There is no misery like a young person’s misery, no tears like a young person’s tears, no thought that grief should be concealed: grief is the dictator of this small brutal state, and its edicts control everything. I don’t believe I have wept in any significant kind of way since that late-summer morning, even for Mandy, my partner in early sorrow.

The police had arrived about six in the morning, had delivered their news, and had gone away again. The car, they said – the car with Teo in it – had crashed through the cement railing of the overpass that crossed the highway and had fallen, nose first, onto the pavement below. The two officers had taken Dolores with them when they left. Had taken her to see her only child one last time at the
hospital where the ambulance had delivered him. What my aunt was waiting for at the window was Dolores’s return, though how she could have faced her under the circumstances was more than I could imagine. But face Dolores she would, with all the practical arrangements for her return to Mexico efficiently taken care of. The two plane tickets waiting at the airport: one for Dolores, one for her brother. The procedure for the transport of the body, the phone calls, the discussions with officials, had been interrupted by the heated and unanswered questions she flung in the direction of her silent husband.

The orchards were filled with empty ladders: the whole operation had ground to a halt. Not a single Mexican worker had left the bunkhouses that morning except for Dolores, of course, and her brother, who had walked with her to the squad car and had sat beside her in the back seat, his thick arm over her shoulder. I don’t recall the police vehicle pulling away, but I do remember thinking for the first time that the man who was always referred to as Dolores’s brother was also Teo’s uncle. All those years he had had an uncle too. That one thought penetrating the wall of anguish inside me.

There are large patches of time from the days following the accident that are completely unavailable to me, but I do have a distinct visual memory of being in the car with Mandy. The older maples had begun to turn and their coloured leaves were slick with rain. Now and then a leaf
would descend through the air and paste itself to the windshield of the car like some kind of bad-news propaganda that had drifted down from an enemy plane. The monarchs were nowhere to be seen, having begun their migration, I suppose, unnoticed in the midst of this human tragedy. Quite a number of them would never reach the south side of the lake, never mind their eventual destination. None of them, I have come to know now, would ever come back.

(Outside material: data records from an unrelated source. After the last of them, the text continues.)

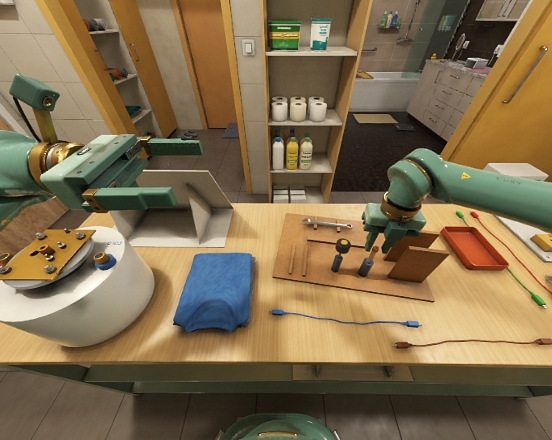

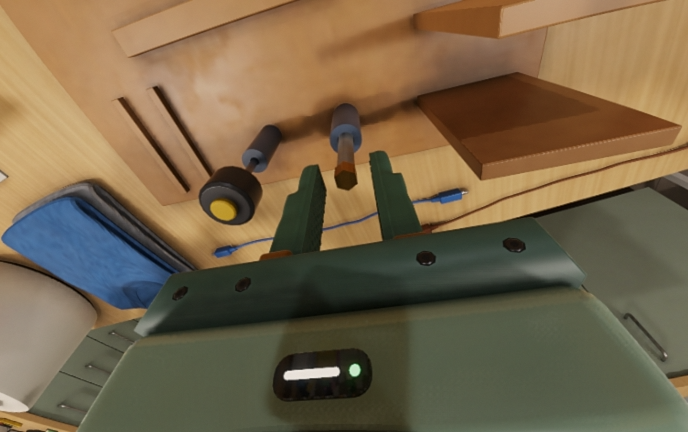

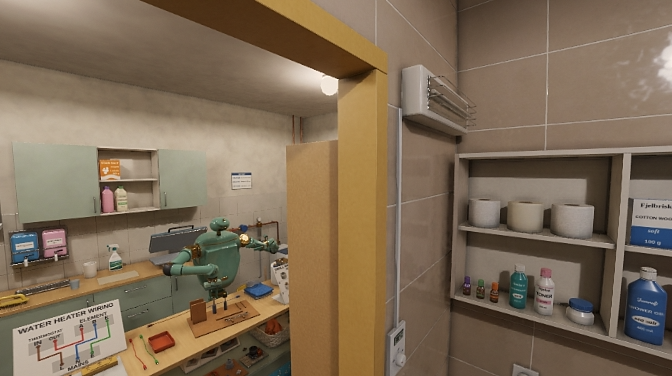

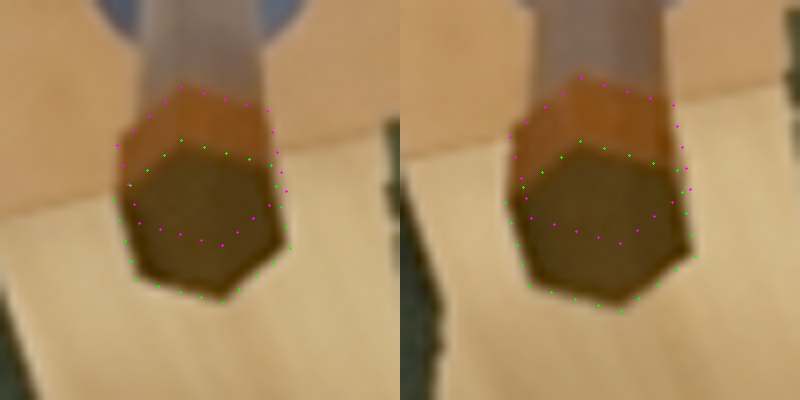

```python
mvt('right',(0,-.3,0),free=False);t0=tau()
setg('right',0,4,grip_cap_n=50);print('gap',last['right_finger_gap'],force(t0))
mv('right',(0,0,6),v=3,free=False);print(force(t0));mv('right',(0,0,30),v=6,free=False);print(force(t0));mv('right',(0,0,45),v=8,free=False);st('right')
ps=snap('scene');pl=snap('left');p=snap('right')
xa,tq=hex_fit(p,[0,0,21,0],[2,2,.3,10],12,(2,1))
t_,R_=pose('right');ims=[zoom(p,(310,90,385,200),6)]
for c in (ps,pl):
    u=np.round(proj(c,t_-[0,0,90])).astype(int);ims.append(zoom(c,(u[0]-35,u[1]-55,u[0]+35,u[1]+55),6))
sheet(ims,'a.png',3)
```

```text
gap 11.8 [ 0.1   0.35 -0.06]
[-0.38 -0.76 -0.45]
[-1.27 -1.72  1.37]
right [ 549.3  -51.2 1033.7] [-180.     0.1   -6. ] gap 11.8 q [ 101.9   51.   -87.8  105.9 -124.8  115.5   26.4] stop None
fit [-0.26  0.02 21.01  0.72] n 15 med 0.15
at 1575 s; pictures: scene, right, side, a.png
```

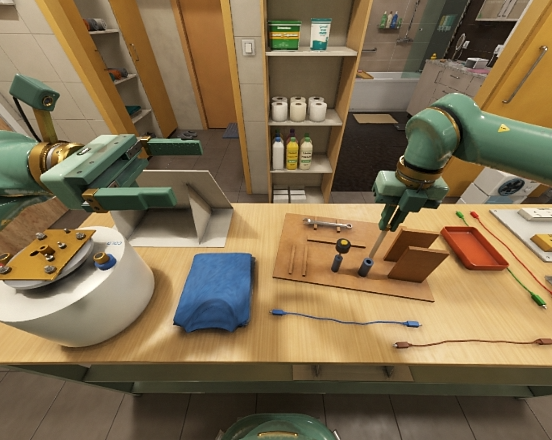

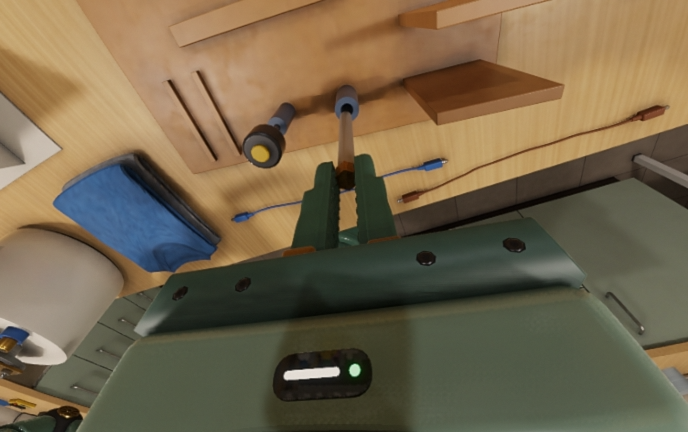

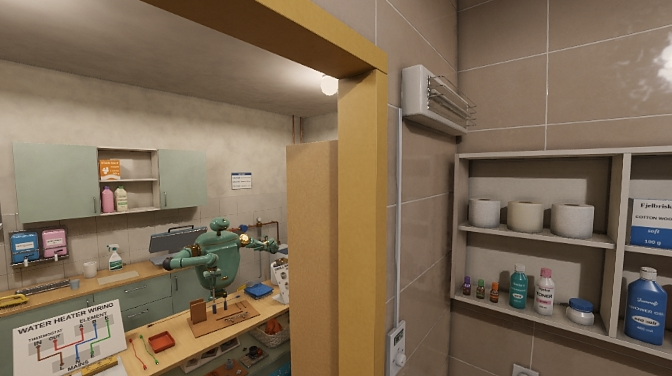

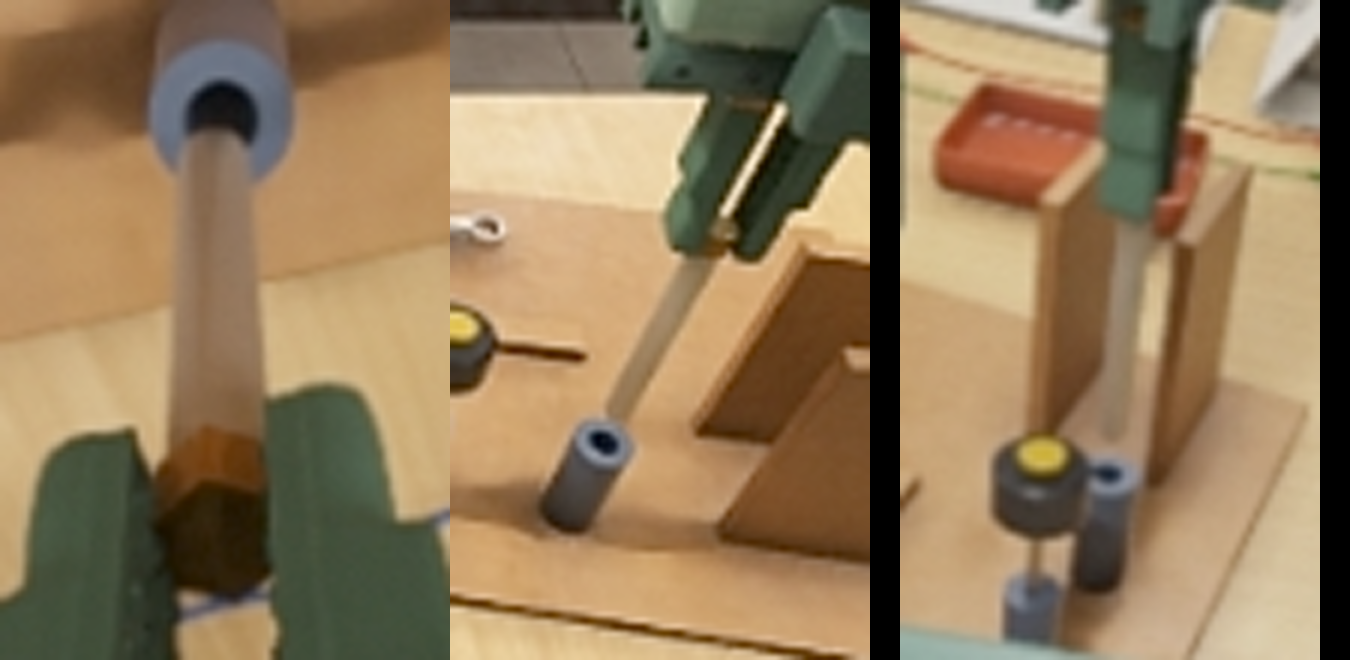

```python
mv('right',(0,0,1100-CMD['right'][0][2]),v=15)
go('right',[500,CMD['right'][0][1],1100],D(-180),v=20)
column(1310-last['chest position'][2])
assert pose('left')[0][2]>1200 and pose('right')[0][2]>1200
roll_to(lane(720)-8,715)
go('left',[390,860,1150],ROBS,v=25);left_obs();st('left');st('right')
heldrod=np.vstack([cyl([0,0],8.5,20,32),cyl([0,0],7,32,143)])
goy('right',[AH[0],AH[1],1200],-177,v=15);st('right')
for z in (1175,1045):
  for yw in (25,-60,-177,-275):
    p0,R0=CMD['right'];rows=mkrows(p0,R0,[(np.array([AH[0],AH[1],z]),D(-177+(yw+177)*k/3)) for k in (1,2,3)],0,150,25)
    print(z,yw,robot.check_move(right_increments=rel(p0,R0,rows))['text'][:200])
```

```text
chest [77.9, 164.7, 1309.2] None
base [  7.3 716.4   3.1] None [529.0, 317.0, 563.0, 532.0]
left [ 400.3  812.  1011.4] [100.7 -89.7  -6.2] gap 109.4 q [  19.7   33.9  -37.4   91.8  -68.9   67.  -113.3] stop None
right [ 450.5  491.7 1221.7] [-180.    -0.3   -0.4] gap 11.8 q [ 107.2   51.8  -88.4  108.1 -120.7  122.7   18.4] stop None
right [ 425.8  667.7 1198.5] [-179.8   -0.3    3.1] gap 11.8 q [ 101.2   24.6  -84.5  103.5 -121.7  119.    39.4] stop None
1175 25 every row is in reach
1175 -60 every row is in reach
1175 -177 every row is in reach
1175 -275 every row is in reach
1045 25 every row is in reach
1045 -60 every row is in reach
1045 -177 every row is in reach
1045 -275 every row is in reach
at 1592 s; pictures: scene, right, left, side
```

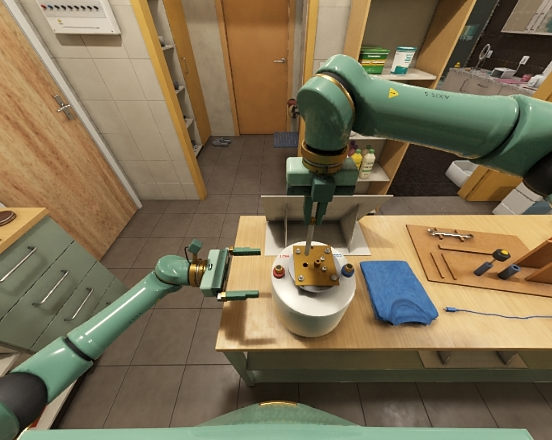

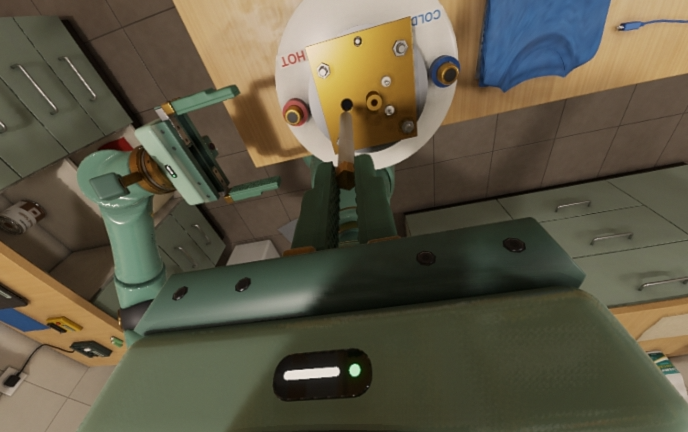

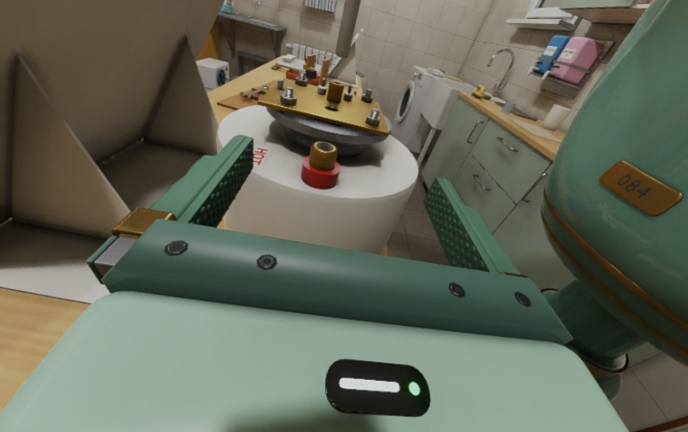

Strangely, I was thinking about “little Nellie’s grave,” how Teo could never understand the wit behind the adults banishing us from their day in such a fashion.
She is dead in a funny way?
Now I knew that no one was ever dead in a humorous way, particularly not a child. Poor old Reverend Thomas Sanderson must have written his bad poetry in a state of helpless grief. The fact that his child’s carefully chosen resting place had gone missing in less than a century just added to the tragedy. I thought about the lost Nellie. I knew no one would write a poem for Teo.

Mandy was wiping her wet face on the sleeves of her shirt. “The Mexican whore,” she said, echoing her mother’s words.

“Don’t,” I said, the word torn from inside me.